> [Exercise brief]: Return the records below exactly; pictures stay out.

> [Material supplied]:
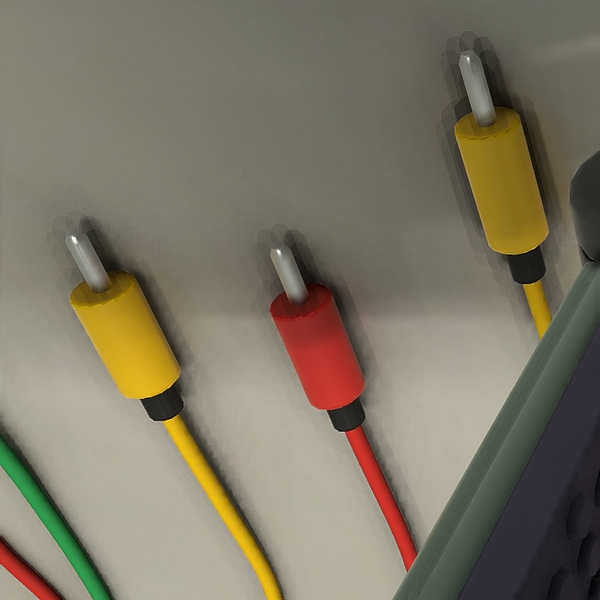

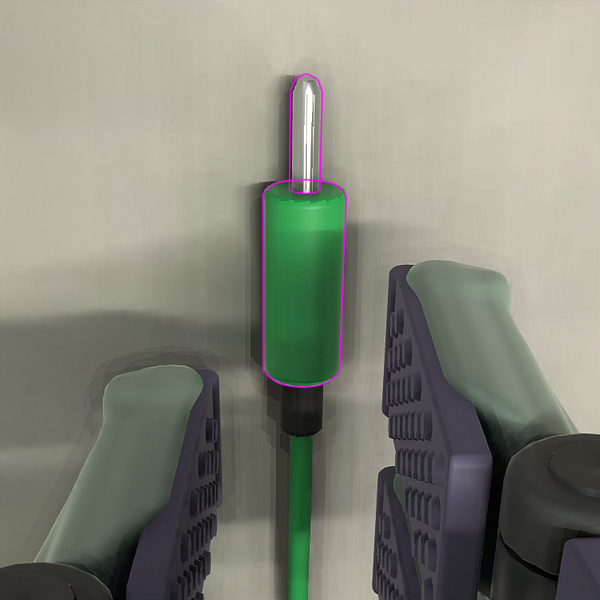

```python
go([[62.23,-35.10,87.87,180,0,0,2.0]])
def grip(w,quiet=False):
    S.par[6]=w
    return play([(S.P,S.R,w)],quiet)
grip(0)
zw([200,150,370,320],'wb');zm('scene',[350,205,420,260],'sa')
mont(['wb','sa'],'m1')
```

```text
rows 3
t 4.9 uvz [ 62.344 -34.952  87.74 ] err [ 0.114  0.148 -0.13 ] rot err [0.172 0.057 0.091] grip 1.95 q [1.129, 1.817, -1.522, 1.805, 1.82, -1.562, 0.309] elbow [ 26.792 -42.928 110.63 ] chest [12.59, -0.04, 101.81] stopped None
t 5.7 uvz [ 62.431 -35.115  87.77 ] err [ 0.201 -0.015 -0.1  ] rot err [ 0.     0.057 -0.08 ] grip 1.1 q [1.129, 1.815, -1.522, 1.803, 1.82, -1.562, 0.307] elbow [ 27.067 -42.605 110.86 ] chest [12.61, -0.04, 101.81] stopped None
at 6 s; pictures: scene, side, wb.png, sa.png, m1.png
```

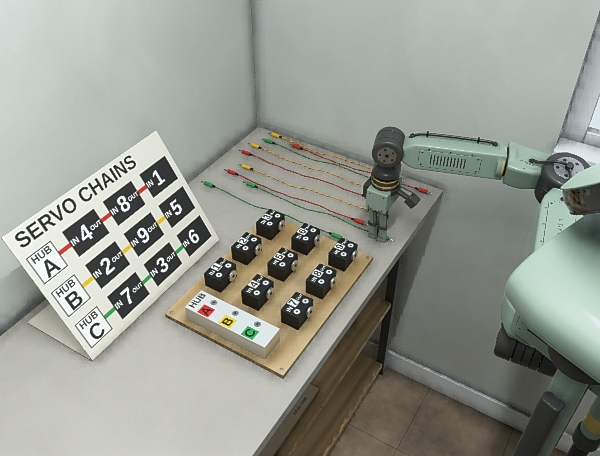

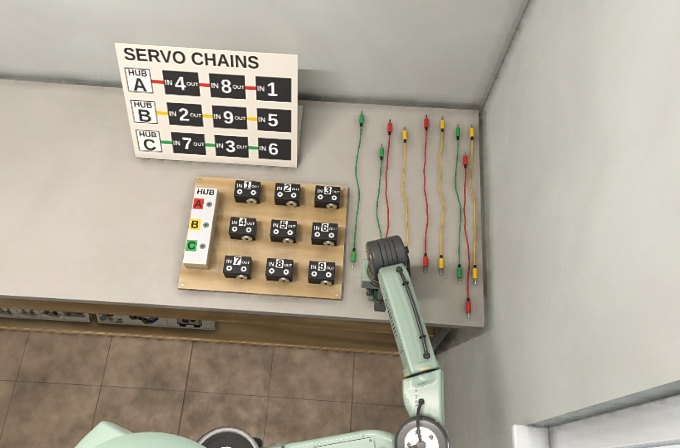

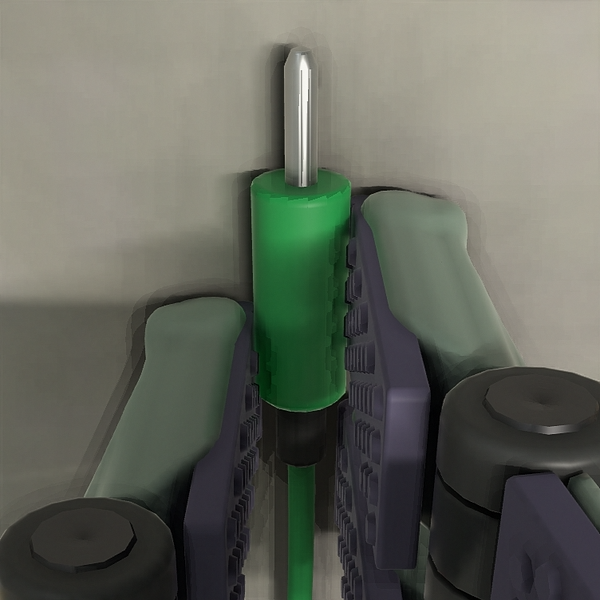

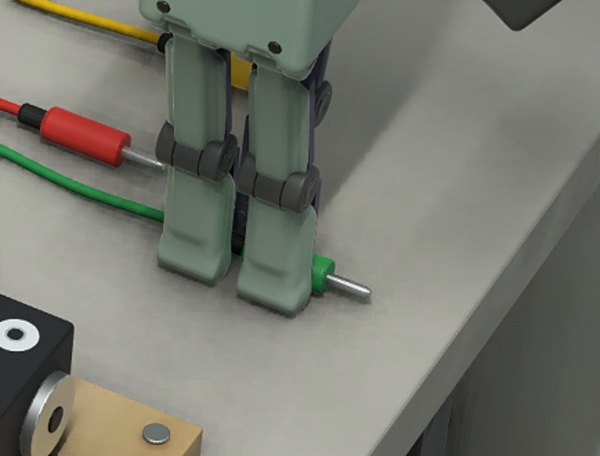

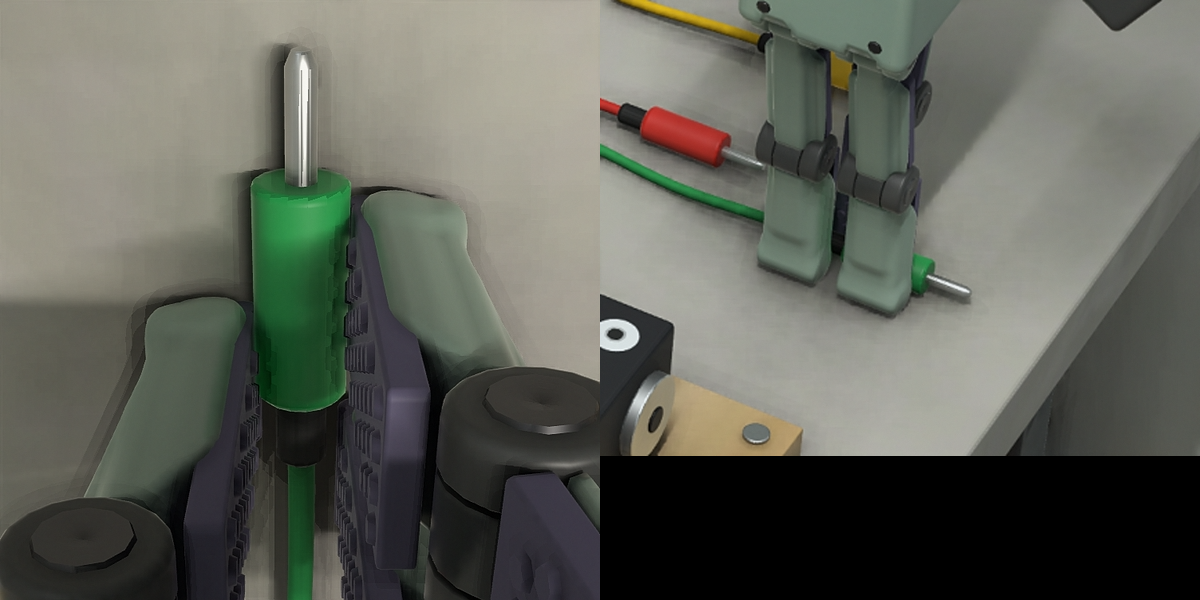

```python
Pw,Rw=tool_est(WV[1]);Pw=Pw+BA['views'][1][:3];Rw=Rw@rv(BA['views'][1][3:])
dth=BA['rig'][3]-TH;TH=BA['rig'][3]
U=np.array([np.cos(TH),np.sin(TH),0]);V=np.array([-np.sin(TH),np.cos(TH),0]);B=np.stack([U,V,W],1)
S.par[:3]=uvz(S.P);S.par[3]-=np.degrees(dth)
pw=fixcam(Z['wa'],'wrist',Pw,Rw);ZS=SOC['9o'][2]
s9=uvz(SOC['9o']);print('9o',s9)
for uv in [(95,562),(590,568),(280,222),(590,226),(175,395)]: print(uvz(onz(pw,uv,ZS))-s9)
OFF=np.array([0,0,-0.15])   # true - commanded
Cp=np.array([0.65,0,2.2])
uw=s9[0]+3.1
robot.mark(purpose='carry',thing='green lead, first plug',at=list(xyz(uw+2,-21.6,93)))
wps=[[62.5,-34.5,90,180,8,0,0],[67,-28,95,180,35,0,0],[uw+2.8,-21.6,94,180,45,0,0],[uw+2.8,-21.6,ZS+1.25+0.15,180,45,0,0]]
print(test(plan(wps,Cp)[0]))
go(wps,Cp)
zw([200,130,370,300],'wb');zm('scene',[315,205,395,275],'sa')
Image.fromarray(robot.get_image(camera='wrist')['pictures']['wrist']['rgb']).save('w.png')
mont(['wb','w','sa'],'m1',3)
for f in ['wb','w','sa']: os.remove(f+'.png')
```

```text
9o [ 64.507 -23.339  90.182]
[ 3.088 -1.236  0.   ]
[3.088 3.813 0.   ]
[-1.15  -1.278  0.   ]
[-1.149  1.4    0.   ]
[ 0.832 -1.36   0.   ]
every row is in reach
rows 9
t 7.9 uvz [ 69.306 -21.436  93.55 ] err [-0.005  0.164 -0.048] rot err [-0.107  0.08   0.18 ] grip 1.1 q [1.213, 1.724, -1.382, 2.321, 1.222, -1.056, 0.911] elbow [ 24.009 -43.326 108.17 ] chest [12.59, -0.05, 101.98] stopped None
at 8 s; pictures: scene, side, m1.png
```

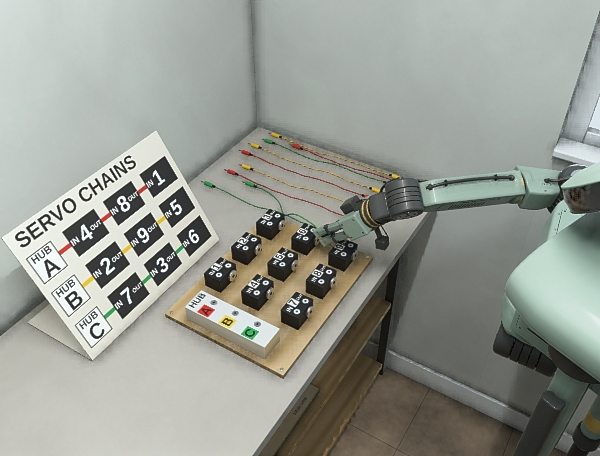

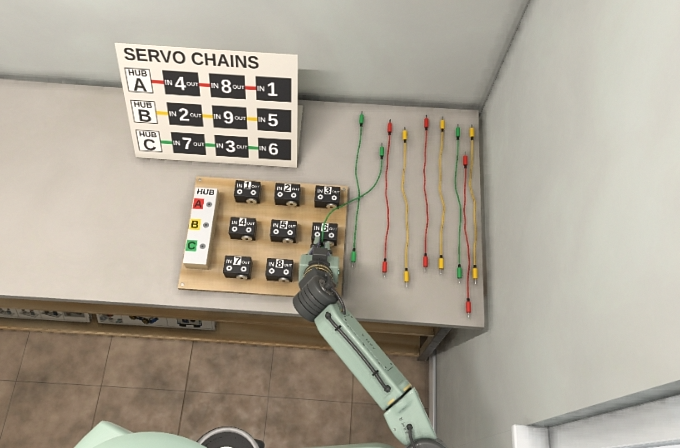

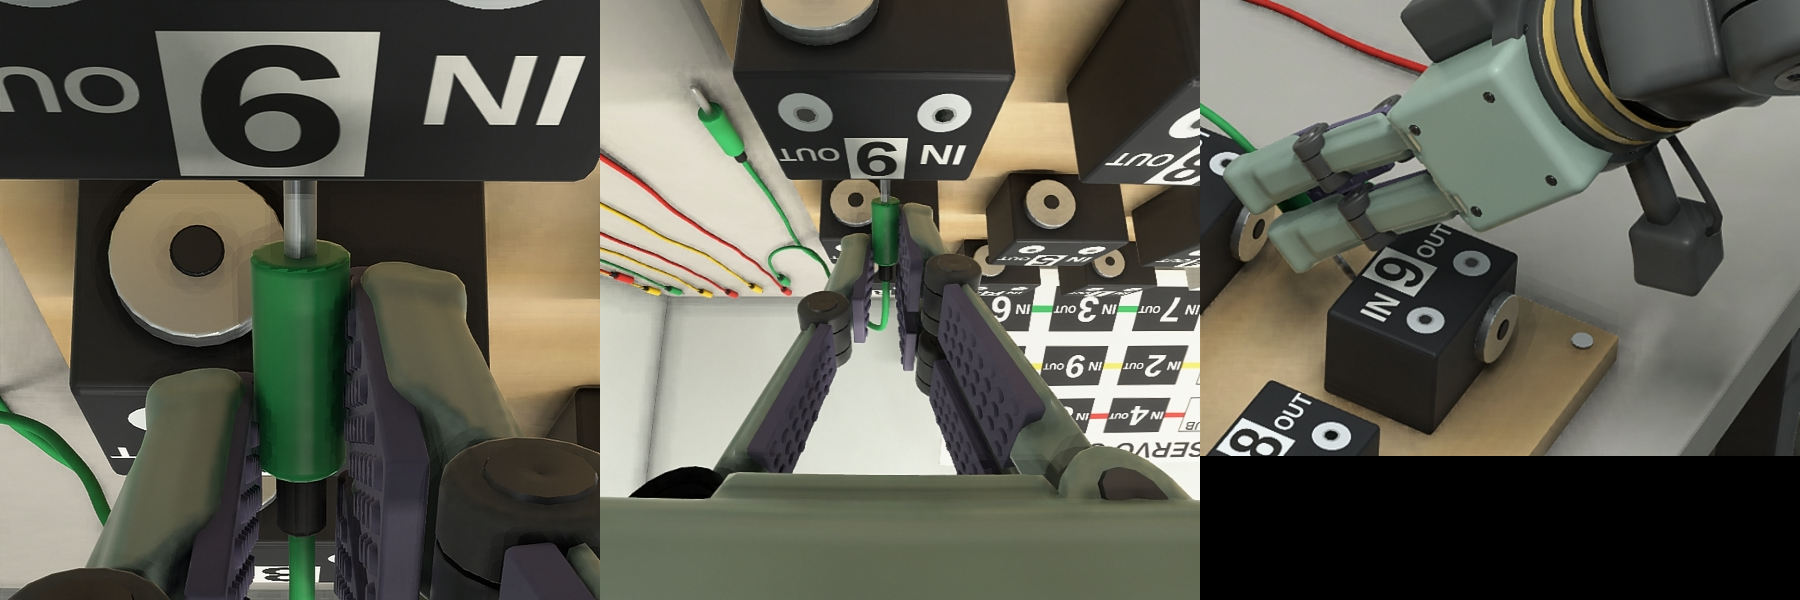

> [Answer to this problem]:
```python
go([[62.23,-35.10,87.87,180,0,0,2.0]])
def grip(w,quiet=False):
    S.par[6]=w
    return play([(S.P,S.R,w)],quiet)
grip(0)
zw([200,150,370,320],'wb');zm('scene',[350,205,420,260],'sa')
mont(['wb','sa'],'m1')
```

```text
rows 3
t 4.9 uvz [ 62.344 -34.952  87.74 ] err [ 0.114  0.148 -0.13 ] rot err [0.172 0.057 0.091] grip 1.95 q [1.129, 1.817, -1.522, 1.805, 1.82, -1.562, 0.309] elbow [ 26.792 -42.928 110.63 ] chest [12.59, -0.04, 101.81] stopped None
t 5.7 uvz [ 62.431 -35.115  87.77 ] err [ 0.201 -0.015 -0.1  ] rot err [ 0.     0.057 -0.08 ] grip 1.1 q [1.129, 1.815, -1.522, 1.803, 1.82, -1.562, 0.307] elbow [ 27.067 -42.605 110.86 ] chest [12.61, -0.04, 101.81] stopped None
at 6 s; pictures: scene, side, wb.png, sa.png, m1.png
```






```python
Pw,Rw=tool_est(WV[1]);Pw=Pw+BA['views'][1][:3];Rw=Rw@rv(BA['views'][1][3:])
dth=BA['rig'][3]-TH;TH=BA['rig'][3]
U=np.array([np.cos(TH),np.sin(TH),0]);V=np.array([-np.sin(TH),np.cos(TH),0]);B=np.stack([U,V,W],1)
S.par[:3]=uvz(S.P);S.par[3]-=np.degrees(dth)
pw=fixcam(Z['wa'],'wrist',Pw,Rw);ZS=SOC['9o'][2]
s9=uvz(SOC['9o']);print('9o',s9)
for uv in [(95,562),(590,568),(280,222),(590,226),(175,395)]: print(uvz(onz(pw,uv,ZS))-s9)
OFF=np.array([0,0,-0.15])   # true - commanded
Cp=np.array([0.65,0,2.2])
uw=s9[0]+3.1
robot.mark(purpose='carry',thing='green lead, first plug',at=list(xyz(uw+2,-21.6,93)))
wps=[[62.5,-34.5,90,180,8,0,0],[67,-28,95,180,35,0,0],[uw+2.8,-21.6,94,180,45,0,0],[uw+2.8,-21.6,ZS+1.25+0.15,180,45,0,0]]
print(test(plan(wps,Cp)[0]))
go(wps,Cp)
zw([200,130,370,300],'wb');zm('scene',[315,205,395,275],'sa')
Image.fromarray(robot.get_image(camera='wrist')['pictures']['wrist']['rgb']).save('w.png')
mont(['wb','w','sa'],'m1',3)
for f in ['wb','w','sa']: os.remove(f+'.png')
```

```text
9o [ 64.507 -23.339  90.182]
[ 3.088 -1.236  0.   ]
[3.088 3.813 0.   ]
[-1.15  -1.278  0.   ]
[-1.149  1.4    0.   ]
[ 0.832 -1.36   0.   ]
every row is in reach
rows 9
t 7.9 uvz [ 69.306 -21.436  93.55 ] err [-0.005  0.164 -0.048] rot err [-0.107  0.08   0.18 ] grip 1.1 q [1.213, 1.724, -1.382, 2.321, 1.222, -1.056, 0.911] elbow [ 24.009 -43.326 108.17 ] chest [12.59, -0.05, 101.98] stopped None
at 8 s; pictures: scene, side, m1.png
```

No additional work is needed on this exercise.